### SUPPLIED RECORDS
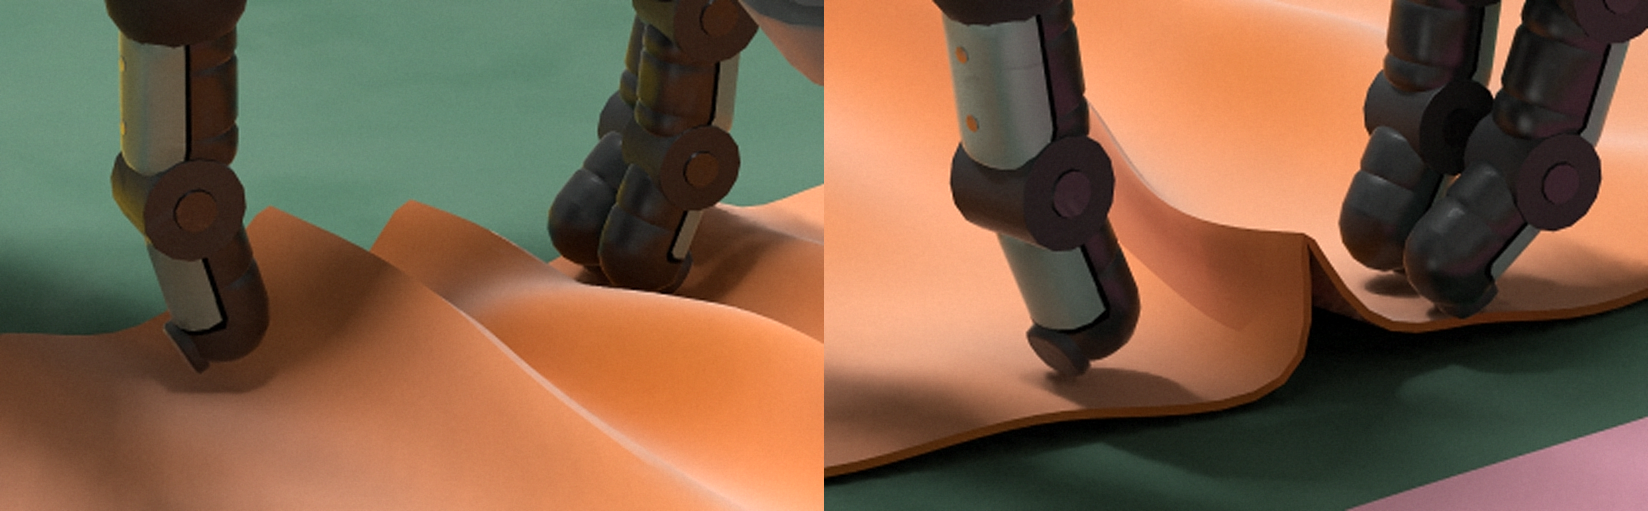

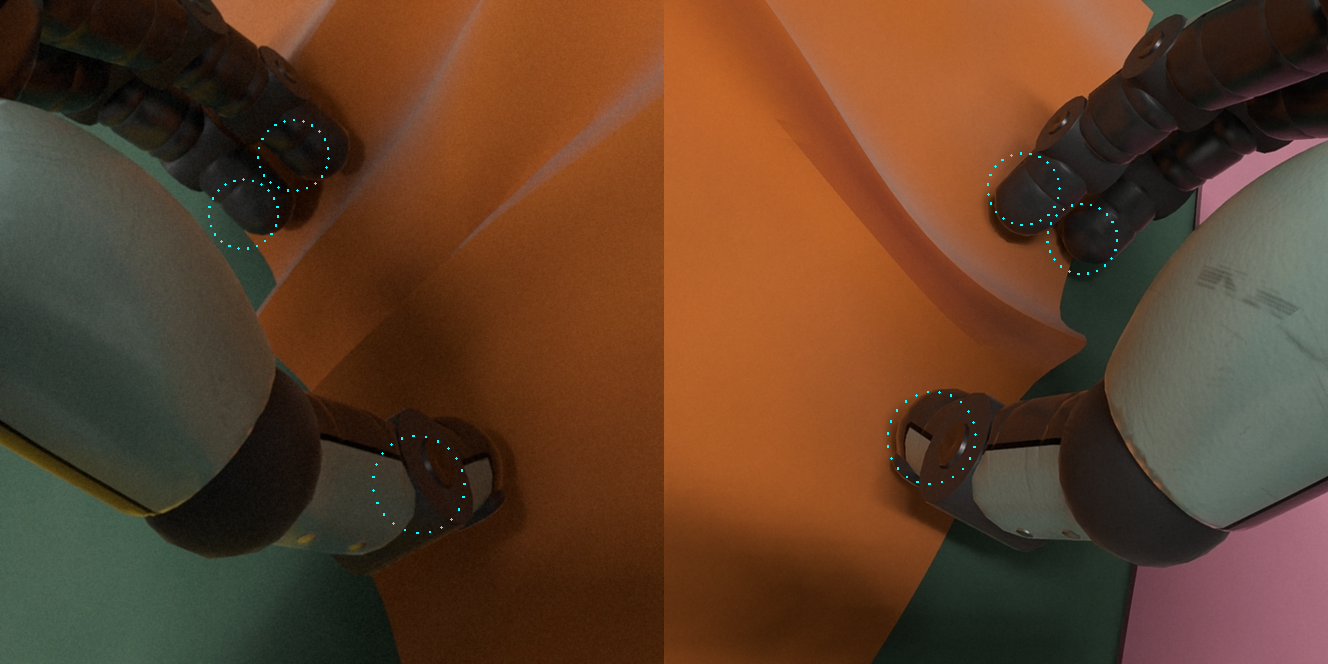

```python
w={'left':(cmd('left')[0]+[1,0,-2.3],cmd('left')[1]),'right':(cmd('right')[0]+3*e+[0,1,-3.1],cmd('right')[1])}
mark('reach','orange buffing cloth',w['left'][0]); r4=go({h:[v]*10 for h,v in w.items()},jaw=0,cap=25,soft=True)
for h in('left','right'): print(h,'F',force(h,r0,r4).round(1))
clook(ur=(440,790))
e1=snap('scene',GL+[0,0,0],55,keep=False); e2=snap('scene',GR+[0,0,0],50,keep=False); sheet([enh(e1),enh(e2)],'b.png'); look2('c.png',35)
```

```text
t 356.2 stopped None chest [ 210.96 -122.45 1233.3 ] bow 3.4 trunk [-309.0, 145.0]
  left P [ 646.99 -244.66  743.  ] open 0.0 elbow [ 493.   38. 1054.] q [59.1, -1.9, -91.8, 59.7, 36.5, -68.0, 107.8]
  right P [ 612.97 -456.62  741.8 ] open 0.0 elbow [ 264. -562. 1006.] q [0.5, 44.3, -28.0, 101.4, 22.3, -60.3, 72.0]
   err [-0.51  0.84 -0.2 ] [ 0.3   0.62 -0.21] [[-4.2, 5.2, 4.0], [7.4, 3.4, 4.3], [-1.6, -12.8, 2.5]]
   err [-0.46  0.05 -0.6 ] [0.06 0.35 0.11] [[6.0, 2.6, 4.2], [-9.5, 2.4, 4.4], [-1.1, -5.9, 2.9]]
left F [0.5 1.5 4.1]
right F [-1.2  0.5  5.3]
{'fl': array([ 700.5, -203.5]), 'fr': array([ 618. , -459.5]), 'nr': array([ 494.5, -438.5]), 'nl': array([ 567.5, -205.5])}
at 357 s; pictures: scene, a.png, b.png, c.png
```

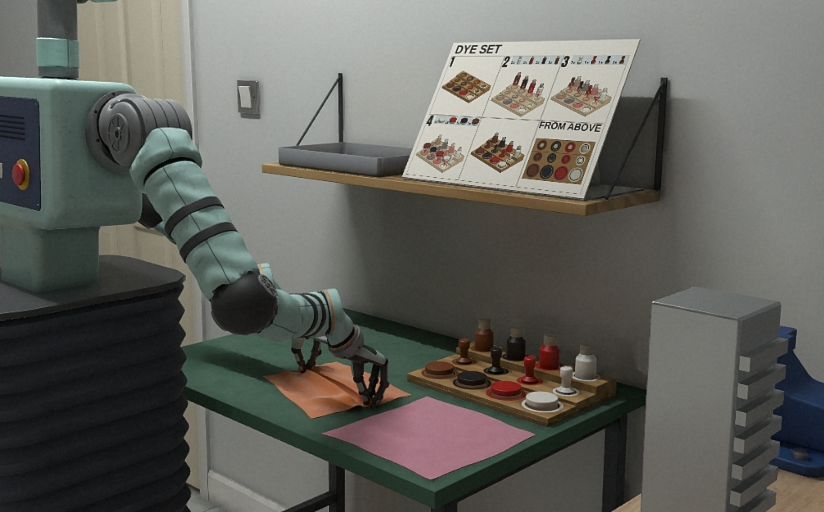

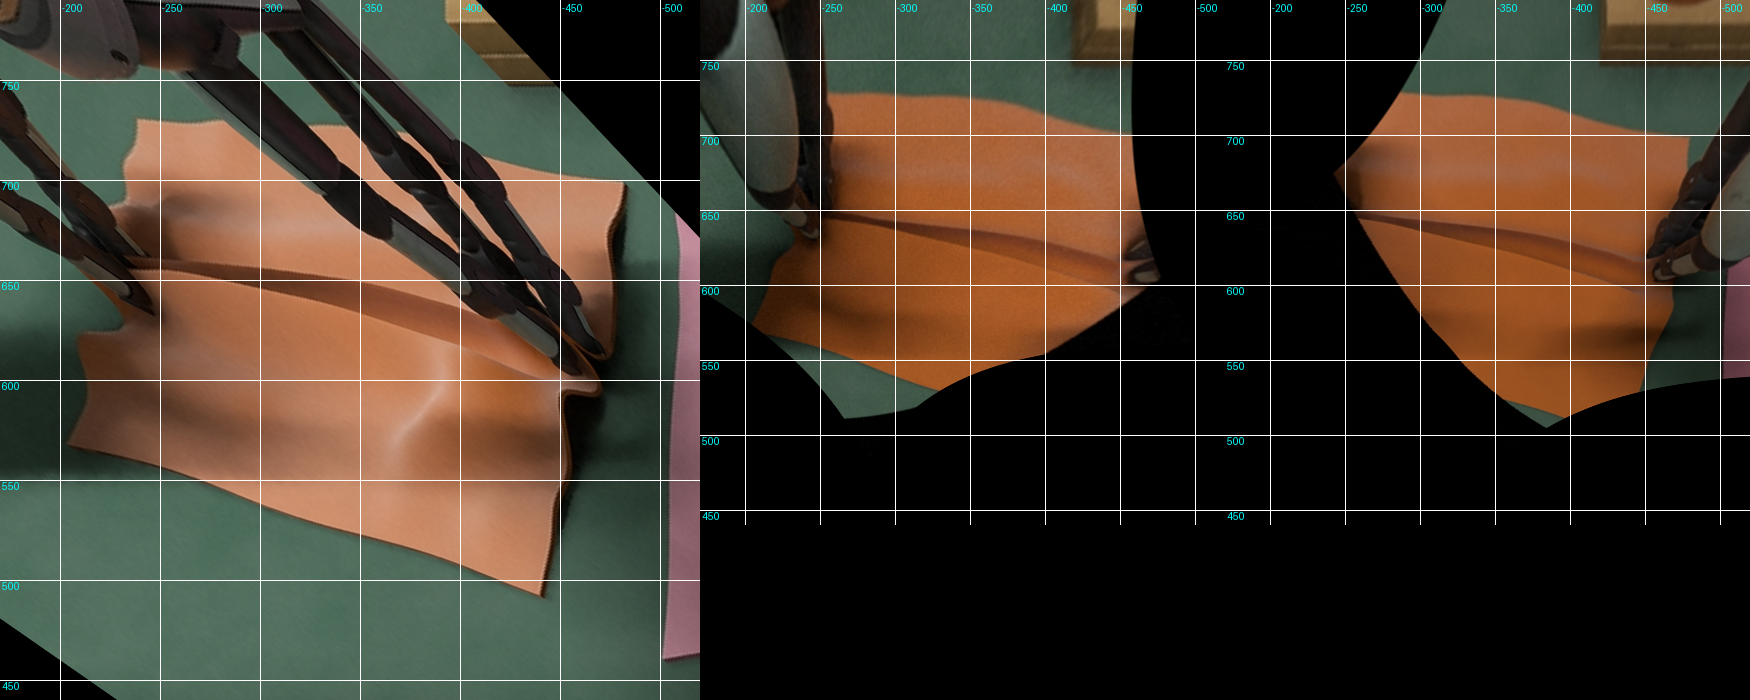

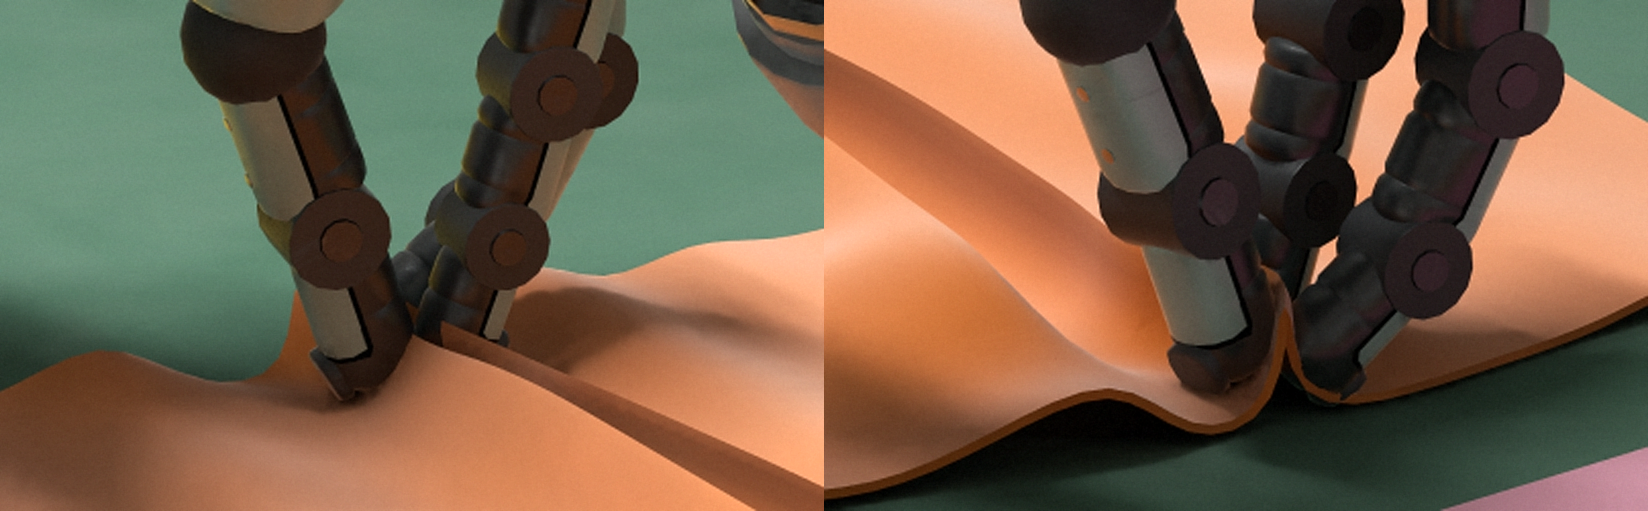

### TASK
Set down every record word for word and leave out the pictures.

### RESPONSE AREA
```python
w={'left':(cmd('left')[0]+[1,0,-2.3],cmd('left')[1]),'right':(cmd('right')[0]+3*e+[0,1,-3.1],cmd('right')[1])}
mark('reach','orange buffing cloth',w['left'][0]); r4=go({h:[v]*10 for h,v in w.items()},jaw=0,cap=25,soft=True)
for h in('left','right'): print(h,'F',force(h,r0,r4).round(1))
clook(ur=(440,790))
e1=snap('scene',GL+[0,0,0],55,keep=False); e2=snap('scene',GR+[0,0,0],50,keep=False); sheet([enh(e1),enh(e2)],'b.png'); look2('c.png',35)
```

```text
t 356.2 stopped None chest [ 210.96 -122.45 1233.3 ] bow 3.4 trunk [-309.0, 145.0]
  left P [ 646.99 -244.66  743.  ] open 0.0 elbow [ 493.   38. 1054.] q [59.1, -1.9, -91.8, 59.7, 36.5, -68.0, 107.8]
  right P [ 612.97 -456.62  741.8 ] open 0.0 elbow [ 264. -562. 1006.] q [0.5, 44.3, -28.0, 101.4, 22.3, -60.3, 72.0]
   err [-0.51  0.84 -0.2 ] [ 0.3   0.62 -0.21] [[-4.2, 5.2, 4.0], [7.4, 3.4, 4.3], [-1.6, -12.8, 2.5]]
   err [-0.46  0.05 -0.6 ] [0.06 0.35 0.11] [[6.0, 2.6, 4.2], [-9.5, 2.4, 4.4], [-1.1, -5.9, 2.9]]
left F [0.5 1.5 4.1]
right F [-1.2  0.5  5.3]
{'fl': array([ 700.5, -203.5]), 'fr': array([ 618. , -459.5]), 'nr': array([ 494.5, -438.5]), 'nl': array([ 567.5, -205.5])}
at 357 s; pictures: scene, a.png, b.png, c.png
```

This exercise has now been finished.